I've known for a very long time that 34043 was a poor steamer. It had a certain reputation on the S & D, where it spent much of its time - it was a rare beast in London. Though it was said to pull well, and in its early days at Exmouth Junction it was reputed to be one of the best. It was no surprise that it was the first one to be cut up. Which incidentally was done behind the back of the Assistant Works manager of the time, John Click, who had given instructions in 1963 that none of the withdrawn pacifics were to be dismantled without his express permission. It was cut up when he was on holiday, and he didn't find out until the 1980's. None of the others were cut up until he had left Eastleigh for Derby.
It seems evident that these three had become a test bed for various trials. I notice Exp 31 is also mentioned in connection with them. Similarly MN's 35012, 35013 and 35020 seem to have been chosen for a number of tests.

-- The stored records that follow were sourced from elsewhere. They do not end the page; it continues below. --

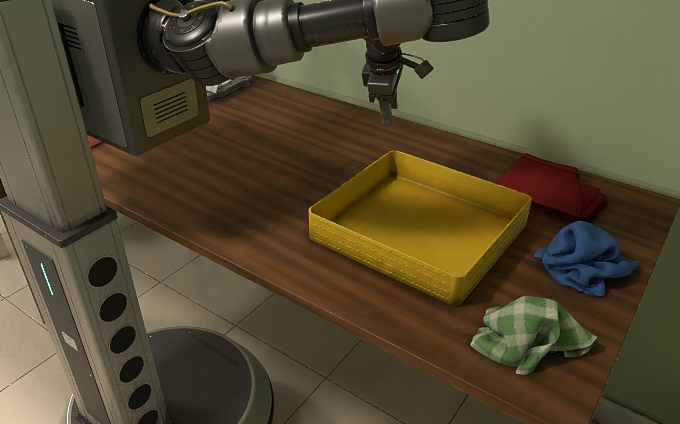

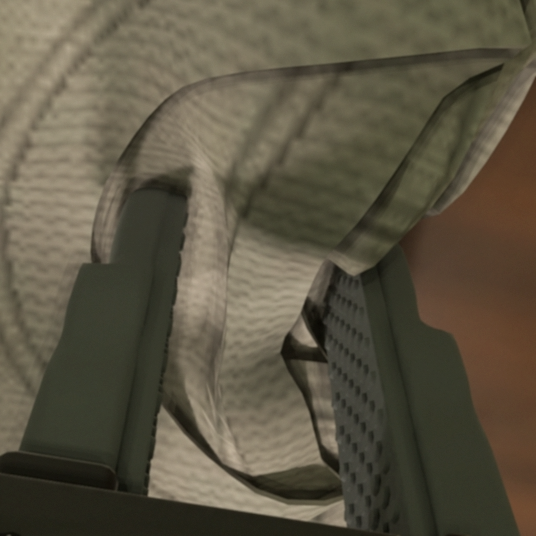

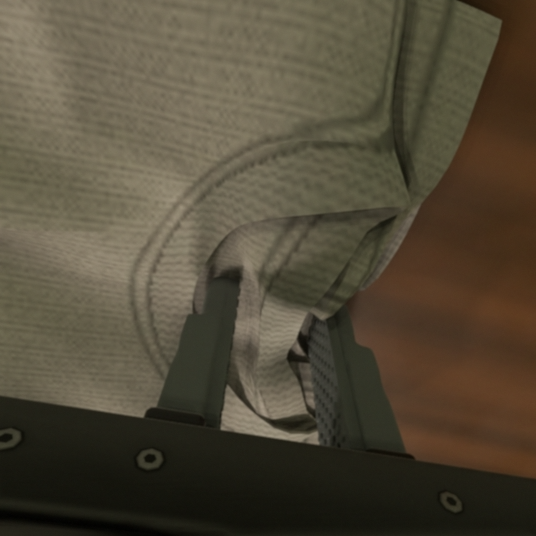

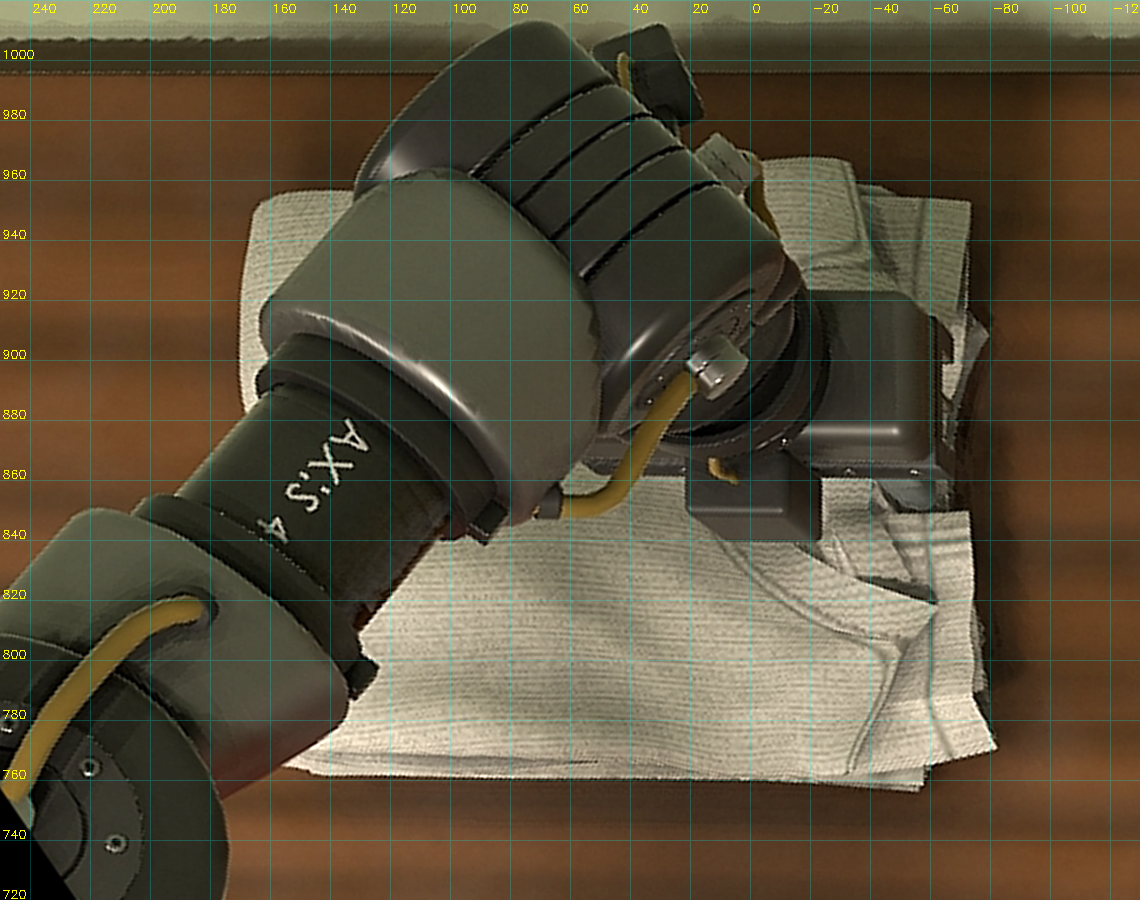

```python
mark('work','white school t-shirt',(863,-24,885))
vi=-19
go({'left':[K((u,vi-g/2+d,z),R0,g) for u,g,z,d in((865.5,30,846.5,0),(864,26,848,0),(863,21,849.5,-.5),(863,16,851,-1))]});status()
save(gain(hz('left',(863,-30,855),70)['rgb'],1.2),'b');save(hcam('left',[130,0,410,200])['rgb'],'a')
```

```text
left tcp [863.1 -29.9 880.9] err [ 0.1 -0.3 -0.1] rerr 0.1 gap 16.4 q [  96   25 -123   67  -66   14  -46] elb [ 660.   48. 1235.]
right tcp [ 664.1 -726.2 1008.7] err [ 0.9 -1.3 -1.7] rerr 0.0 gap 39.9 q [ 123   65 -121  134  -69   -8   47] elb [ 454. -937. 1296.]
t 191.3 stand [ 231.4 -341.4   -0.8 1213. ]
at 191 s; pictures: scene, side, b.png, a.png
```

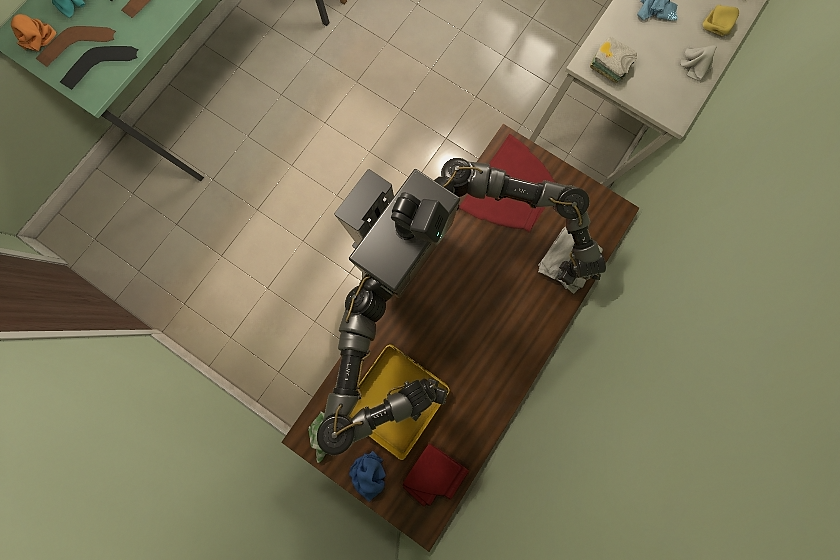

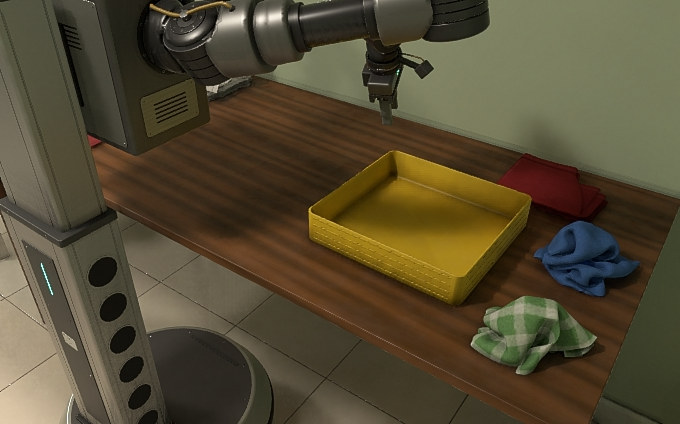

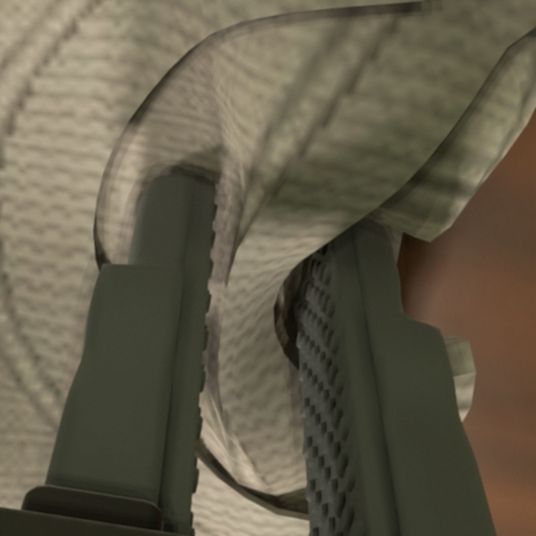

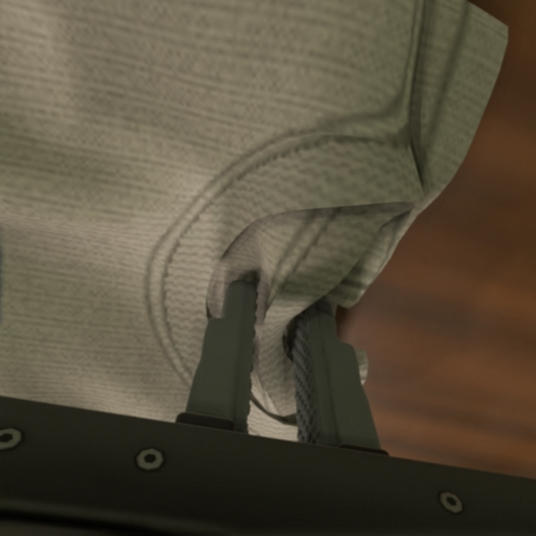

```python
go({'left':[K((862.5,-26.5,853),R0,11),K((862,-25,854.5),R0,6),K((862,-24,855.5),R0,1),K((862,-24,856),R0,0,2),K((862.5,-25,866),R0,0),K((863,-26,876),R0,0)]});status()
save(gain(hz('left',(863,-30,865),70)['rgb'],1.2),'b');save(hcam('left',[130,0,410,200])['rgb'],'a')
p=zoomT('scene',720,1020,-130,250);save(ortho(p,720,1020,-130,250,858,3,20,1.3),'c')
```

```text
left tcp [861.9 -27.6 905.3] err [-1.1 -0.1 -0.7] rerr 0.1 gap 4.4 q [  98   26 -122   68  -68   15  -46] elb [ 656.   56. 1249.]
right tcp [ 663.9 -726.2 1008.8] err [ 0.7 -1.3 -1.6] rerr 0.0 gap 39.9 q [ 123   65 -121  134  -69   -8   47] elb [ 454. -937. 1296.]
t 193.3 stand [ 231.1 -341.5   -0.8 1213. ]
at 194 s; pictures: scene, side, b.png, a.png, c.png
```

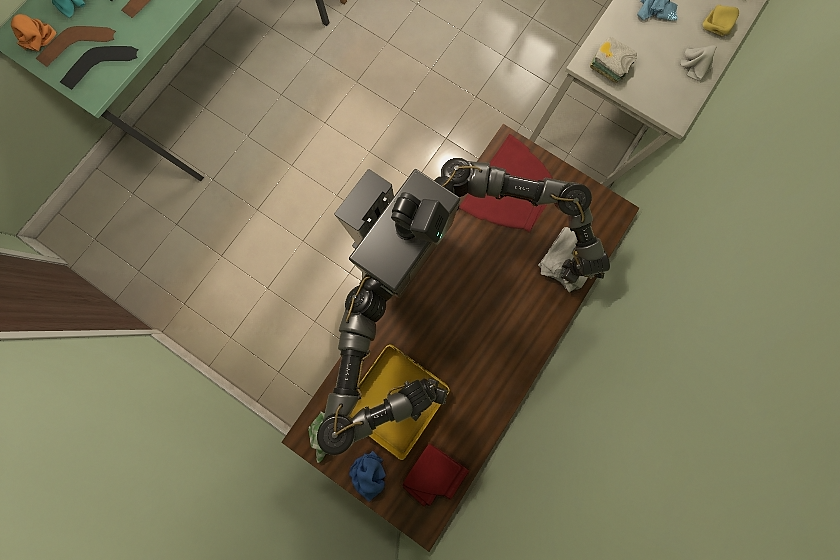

I think it would be a good idea to gather this kind of information, and of engine performances etc, while there are the people still around who can tell the stories. Good engines, bad engines etc. I remember 34053 being mentioned several times as being a bit poor in its latter days, as on your site. Similarly 34009 not being all that special, and others. 35023 was the MN that had a new firebox fitted in 1962, and it did a high mileage in the last couple of years compared with the others. I also remember it was known as 'the pram' but I've no idea why it was given that nickname.
Here is a list of some of the modifications:
E44422 West Country - Exp 15 (34011, 34043 and 34065).
E44423 West Country - Exp 15 (34011, 34043 and 34065).
E44424 West Country - Exp 15 (34011, 34043 and 34065).
E44425 West Country - Exp 15 (34011, 34043 and 34065).
E44426 West Country - Exp 15 (34011, 34043 and 34065).
E44427 West Country - Exp 15 (34011, 34043 and 34065).
E44428 West Country - Exp 15 (34011, 34043 and 34065).
E44430 West Country - Exp 15 (34011, 34043 and 34065).
E44431 West Country - Exp 15 (34011, 34043 and 34065).
E44435 West Country - Exp 15 (34011, 34043 and 34065).
W11407 Merchant Navy (35012, 35013 and 35020 for trial).
E44702 West Country/Battle of Britain - Exp 15 (3 engines).
E46203 West Country/Battle of Britain - Exp 15 (3 engines).
E46204 West Country/Battle of Britain - Exp 15 (3 engines).
E46488 Merchant Navy - Exp 16 (3 engines).
Ron Petrie has written:
In memories the article that Jim Lester wrote about 'The Black Sheep Pacifics', there was a postscipt by Jim Arkell at the end of which he said 35023 was refered to as the pram, and did not know the reason why. Any steam locomotive that gets a reputation of being sluggish, and requires a bit more regulator or cut off, causing the fireman to shovel more, gets the honour of the title, 'The Pram' - you have to PUSH IT.
As a matter of interest it was this locomotive that Bert Hooker and Rocker Dedman had on the 09:10. 15/10/66 special Waterloo to Exeter as far as Salisbury. I wonder how much coal Rocker shifted?